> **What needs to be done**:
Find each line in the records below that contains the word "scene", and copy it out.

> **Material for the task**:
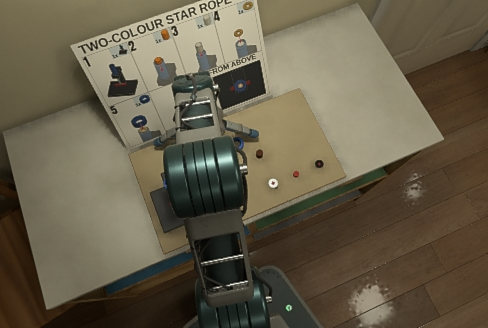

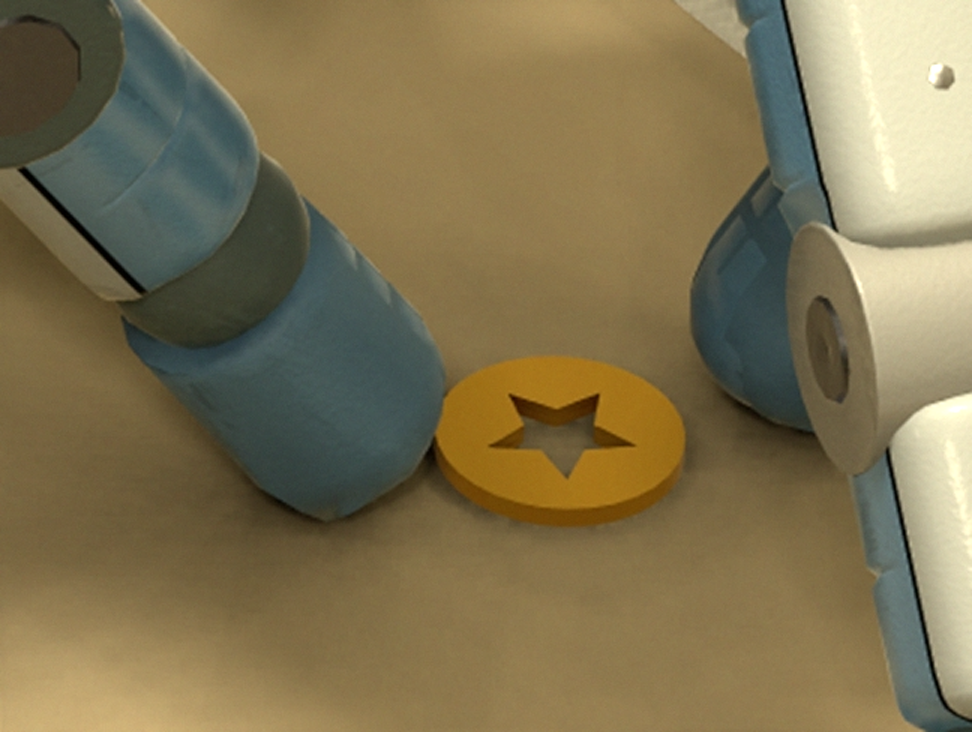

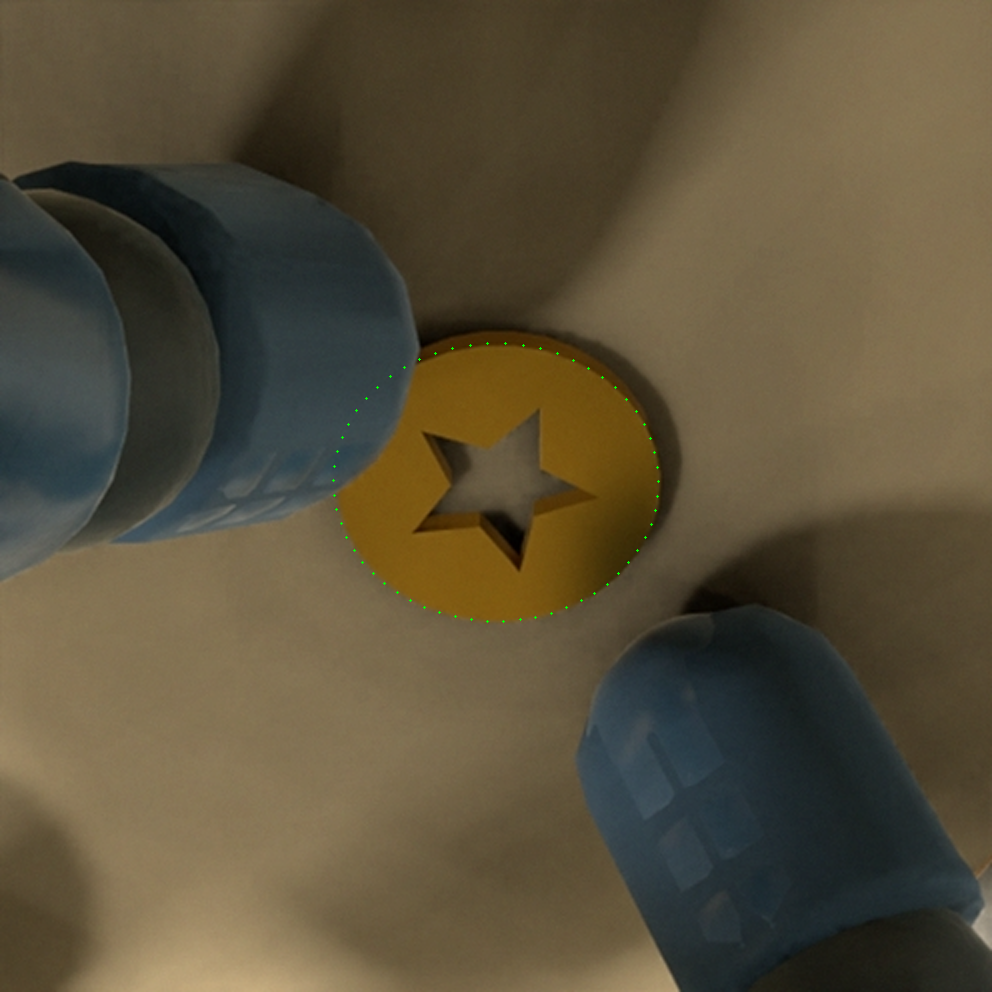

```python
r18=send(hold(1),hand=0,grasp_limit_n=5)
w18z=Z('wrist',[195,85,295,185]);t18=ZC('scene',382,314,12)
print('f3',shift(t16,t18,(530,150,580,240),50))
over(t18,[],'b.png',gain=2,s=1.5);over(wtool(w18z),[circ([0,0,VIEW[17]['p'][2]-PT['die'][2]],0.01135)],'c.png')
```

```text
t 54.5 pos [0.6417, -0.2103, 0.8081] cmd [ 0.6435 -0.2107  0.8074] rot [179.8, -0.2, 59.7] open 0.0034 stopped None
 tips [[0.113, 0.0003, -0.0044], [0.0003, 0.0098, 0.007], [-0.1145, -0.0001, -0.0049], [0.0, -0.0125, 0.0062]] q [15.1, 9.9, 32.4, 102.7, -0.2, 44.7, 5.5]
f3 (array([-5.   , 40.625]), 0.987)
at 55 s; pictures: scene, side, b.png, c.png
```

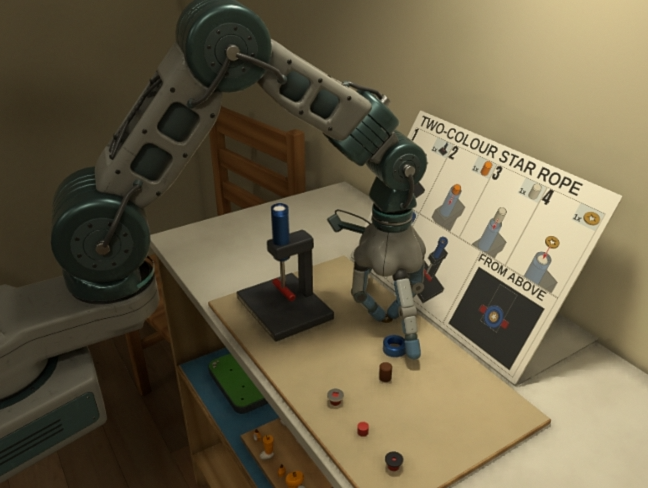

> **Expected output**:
w18z=Z('wrist',[195,85,295,185]);t18=ZC('scene',382,314,12)
at 55 s; pictures: scene, side, b.png, c.png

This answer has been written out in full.